The 28-year-old actor claims he spent an extraordinary seven months prepping for his sex scene on House of the Dragon during an interview with the West of Westeros podcast. In the fourth episode of the prequel, Ser Criston Colehas, played by Frankel, had a sexual encounter with Princess Rhaenyra Targaryen, played by Milly Alcock.
“It was something we talked about over seven months. It was one of the first things I was very keen to talk about,” Frankel said. “We were incredibly fortunate that episode 4 was directed by Clare Kilner, who I think is one of the great TV directors working today. The big thing for me was about it not feeling like another gratuitous, sweat-glistening-off-their-back sex scene, ‘cause it’s just not like that.

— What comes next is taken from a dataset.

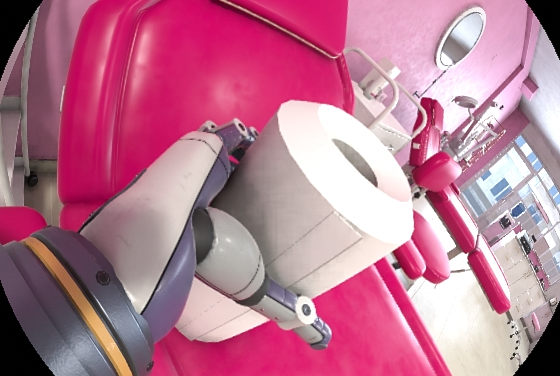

Anyone who’s ever had sex will tell you sex ain’t that beautiful. It isn’t some picturesque, amazing thing.”
The British actor continued by saying that in order to make sure the scene was perfect and presented realistically, he, Alcock, and Kilner had numerous conversations with their “intimacy coordinator.”
“It’s awkward, especially when you are young,” he said about sex. “There’s an uncomfortability that one has to sit in, and there’s a discovery and understanding of each other’s bodies — not to mention the practical side of the whole thing … I just remember back and forth texts, back and forth phone calls, back and forth meetings between Clare, myself, Milly, and our intimacy coordinator. But particularly me, Clare, and Milly going, ‘How do we make this human?’”

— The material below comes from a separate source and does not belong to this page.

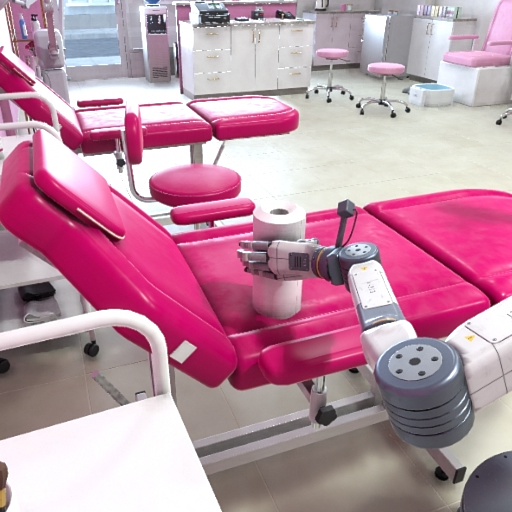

“Knights would have squires, and squires would take off their armor,” he explained. “For even a world-quality squire, you’ve got 10 minutes to get the armor off. Let’s say five, maybe at best. There’s no way Rhaenyra and Cole are gonna take that armor off in 10 seconds. So I was like, ‘Well, you have to have that in. It’s important that that’s what it is. It’s important that it’s a struggle to get the armor off.’ It’s heavy. How do we get the buckle off? How do we get the boots off? These are all the things I really cared about, ’cause they take away this sort of, to my mind, archaic sexual sex scenes that have existed for so long in television and film, and make it feel real and how it would be.”